When the amino acid glutamate was added to a typical cow’s milk formula, researchers found that babies drank significantly less of it and showed no signs of being hungry. Human breast milk has naturally high levels of glutamate, a building-block of proteins, but cow’s milk, which is used to make most infant formulas, has less of it.
“What food is fed may be at least as important as how it is fed,” said Gary Beaucamp, director of the Monell Chemical Senses Center in Philadelphia, who worked on the study.
Formula-feeding infants has been linked to faster weight gain in the babies’ first year, which puts them at greater risk of obesity later in life. Adding glutamate to regular infant formula might shorten feeding time, Beauchamp told Reuters Health.
“The gold standard you want to mimic is consumption at the same rate as human milk,” he said.
Thirty parents and their infants participated in the research, which is published in the American Journal of Clinical Nutrition.
The babies, who were less than four months old, were bottle-fed two consecutive formula meals a day in a laboratory setting over three days.
Infants drank one of three formulas during each first meal: regular cow’s milk formula; cow’s milk formula with added glutamate; or so-called hydrolyzed formula, which contains broken-down or predigested milk protein. Hydrolyzed formulas, which also have high glutamate levels, are typically given to babies who have bad reactions to whole protein.
Researchers allowed the infants to drink formula at the first meal until they indicated they were full. When the infants showed they were hungry again, they were given a second feeding of cow’s milk formula.
Parents fed their baby at their customary pace, starting and ending only when the baby signaled hunger or satisfaction with cues such as sucking on hands or turning away from the bottle. They were unaware of what type of formula their baby was getting.
During the first meal, the infants drank significantly less hydrolyzed formula and cow’s milk formula with added glutamate compared to when they got regular cow’s milk formula, leading researchers to conclude that even on formula, babies may know to stop eating when they’re full.
“Since the parents feeding the infants did not know what formula they were feeding, the infants must have been able to control the amounts that they consumed,” Beaucamp explained in an email.
The time between the first and second feedings did not differ markedly depending on which formula a baby was given at the first meal. The infants who first got hydrolyzed or added-glutamate formulas also did not make up for drinking less at the earlier meal by having extra formula at the next one.
That showed infants were just as satisfied after the two high-amino-acid formulas despite drinking less, said Beauchamp.
The study was funded by the National Institutes of Health and Ajinomoto Inc, a maker of amino acids, but neither was involved in the research or the written report, the authors note.
Beauchamp’s team concludes from the infants’ behavior that glutamate may trigger a signal in the body that tells babies they have eaten enough.

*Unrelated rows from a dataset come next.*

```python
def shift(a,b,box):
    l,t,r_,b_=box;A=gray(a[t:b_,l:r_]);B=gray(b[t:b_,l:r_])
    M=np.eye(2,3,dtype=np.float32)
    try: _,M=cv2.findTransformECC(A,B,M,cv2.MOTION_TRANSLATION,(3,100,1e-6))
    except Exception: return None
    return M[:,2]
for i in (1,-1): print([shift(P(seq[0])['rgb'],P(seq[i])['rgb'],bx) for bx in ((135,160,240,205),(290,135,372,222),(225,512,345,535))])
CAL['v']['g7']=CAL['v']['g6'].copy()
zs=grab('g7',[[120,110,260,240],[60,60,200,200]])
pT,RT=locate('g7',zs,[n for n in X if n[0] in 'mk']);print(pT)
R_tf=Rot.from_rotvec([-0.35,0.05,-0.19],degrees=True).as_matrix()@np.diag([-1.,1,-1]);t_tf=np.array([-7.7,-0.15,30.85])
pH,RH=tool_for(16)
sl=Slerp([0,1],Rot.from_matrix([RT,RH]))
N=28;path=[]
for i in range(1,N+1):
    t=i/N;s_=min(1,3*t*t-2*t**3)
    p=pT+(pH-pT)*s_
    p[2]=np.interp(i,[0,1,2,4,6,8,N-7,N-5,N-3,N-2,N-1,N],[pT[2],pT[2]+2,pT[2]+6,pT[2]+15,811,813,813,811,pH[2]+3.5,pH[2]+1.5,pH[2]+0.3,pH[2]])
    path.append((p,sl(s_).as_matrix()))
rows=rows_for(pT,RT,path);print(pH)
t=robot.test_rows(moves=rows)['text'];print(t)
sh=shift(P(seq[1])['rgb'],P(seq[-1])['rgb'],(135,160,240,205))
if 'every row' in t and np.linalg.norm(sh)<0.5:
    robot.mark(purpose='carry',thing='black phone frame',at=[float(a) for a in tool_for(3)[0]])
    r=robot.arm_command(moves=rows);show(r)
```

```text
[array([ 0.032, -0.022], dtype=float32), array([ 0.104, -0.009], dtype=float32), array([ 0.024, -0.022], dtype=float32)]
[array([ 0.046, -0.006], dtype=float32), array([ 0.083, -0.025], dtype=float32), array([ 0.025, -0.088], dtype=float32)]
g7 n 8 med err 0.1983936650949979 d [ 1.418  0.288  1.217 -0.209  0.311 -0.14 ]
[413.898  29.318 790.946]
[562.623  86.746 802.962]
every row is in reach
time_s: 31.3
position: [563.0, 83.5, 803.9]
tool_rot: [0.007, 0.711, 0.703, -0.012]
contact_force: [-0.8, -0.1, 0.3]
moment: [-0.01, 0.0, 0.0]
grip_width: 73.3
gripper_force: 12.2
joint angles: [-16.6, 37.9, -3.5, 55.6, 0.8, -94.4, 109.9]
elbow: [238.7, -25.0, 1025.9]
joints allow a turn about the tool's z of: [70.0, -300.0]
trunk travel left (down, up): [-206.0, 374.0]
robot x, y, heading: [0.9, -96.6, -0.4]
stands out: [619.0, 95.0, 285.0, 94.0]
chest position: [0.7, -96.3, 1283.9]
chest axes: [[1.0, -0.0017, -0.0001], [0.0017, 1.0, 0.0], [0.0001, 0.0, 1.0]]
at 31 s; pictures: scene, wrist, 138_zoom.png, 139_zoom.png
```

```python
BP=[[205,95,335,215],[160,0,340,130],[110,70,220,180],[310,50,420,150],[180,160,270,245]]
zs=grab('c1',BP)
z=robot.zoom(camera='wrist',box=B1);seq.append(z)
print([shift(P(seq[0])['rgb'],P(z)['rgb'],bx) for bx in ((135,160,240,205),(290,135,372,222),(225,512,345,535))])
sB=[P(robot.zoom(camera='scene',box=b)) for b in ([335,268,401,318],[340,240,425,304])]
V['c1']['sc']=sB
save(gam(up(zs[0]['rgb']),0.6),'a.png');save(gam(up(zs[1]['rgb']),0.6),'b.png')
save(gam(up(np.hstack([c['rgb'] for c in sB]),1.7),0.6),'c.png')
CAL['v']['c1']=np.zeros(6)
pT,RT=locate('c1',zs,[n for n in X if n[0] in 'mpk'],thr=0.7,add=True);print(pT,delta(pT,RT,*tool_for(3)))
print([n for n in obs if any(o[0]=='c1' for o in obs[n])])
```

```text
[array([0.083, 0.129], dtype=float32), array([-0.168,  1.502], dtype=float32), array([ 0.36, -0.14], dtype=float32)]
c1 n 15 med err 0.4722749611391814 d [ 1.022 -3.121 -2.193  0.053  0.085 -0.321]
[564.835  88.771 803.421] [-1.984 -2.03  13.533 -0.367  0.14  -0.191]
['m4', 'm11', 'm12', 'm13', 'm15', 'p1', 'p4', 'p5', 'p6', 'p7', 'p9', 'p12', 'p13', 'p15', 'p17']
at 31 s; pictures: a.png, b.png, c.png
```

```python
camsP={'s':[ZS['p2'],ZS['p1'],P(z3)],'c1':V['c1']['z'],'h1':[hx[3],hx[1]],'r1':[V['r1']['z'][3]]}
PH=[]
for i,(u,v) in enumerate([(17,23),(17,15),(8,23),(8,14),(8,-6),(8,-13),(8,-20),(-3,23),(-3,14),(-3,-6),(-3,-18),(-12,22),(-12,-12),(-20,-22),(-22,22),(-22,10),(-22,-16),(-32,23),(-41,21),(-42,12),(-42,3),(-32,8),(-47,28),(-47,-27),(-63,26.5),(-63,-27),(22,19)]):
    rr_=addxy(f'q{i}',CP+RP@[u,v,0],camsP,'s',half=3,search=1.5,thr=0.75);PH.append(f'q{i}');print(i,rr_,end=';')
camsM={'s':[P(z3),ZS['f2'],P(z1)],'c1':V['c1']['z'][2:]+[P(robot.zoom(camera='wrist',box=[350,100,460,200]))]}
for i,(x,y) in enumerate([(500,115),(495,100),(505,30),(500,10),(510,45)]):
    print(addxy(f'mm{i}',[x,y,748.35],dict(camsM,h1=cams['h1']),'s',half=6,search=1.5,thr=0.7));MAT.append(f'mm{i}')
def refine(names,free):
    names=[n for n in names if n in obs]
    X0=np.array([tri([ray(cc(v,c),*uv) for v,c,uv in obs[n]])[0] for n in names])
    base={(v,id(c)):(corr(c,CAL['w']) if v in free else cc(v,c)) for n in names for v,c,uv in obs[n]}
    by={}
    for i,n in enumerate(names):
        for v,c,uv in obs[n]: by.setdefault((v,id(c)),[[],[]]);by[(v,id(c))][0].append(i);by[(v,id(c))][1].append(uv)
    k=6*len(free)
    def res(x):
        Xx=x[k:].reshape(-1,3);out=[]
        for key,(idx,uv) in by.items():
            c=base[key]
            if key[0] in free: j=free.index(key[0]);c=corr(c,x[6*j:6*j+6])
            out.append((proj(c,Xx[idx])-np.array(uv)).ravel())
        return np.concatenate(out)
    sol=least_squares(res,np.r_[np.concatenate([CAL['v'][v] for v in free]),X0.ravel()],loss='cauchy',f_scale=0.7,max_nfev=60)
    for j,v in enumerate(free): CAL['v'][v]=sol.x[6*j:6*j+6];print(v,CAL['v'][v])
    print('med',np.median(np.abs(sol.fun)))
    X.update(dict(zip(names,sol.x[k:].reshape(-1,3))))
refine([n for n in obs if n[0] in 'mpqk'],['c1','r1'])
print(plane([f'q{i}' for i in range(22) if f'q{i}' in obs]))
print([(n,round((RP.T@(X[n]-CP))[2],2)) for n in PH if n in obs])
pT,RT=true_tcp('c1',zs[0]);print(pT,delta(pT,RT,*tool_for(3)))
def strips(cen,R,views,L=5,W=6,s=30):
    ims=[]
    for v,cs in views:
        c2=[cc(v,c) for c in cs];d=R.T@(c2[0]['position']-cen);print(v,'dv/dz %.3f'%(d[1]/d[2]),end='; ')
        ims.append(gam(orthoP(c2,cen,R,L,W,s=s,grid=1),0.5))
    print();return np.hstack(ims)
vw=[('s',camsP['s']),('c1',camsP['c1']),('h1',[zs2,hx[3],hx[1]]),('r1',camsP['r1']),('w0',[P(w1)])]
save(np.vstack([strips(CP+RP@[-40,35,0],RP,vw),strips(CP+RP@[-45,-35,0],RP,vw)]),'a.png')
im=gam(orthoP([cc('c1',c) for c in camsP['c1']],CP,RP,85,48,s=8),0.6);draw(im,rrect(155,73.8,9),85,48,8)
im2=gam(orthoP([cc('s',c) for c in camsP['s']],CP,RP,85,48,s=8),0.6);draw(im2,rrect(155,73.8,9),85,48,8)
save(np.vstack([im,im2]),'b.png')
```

“Extra glutamate seems to control the baby’s appetite,” said Dr. Ian Holzman, a neonatologist at Mount Sinai School of Medicine in New York, who was not involved in the study.
Although human milk remains best for babies, Holzman explained, some babies have to be fed formula for various medical or social reasons.
In those cases, the study suggests adding glutamate to infant formula could make it “closer to breast milk,” he told Reuters Health.
“We should try to make formula as good as it can be,” he added.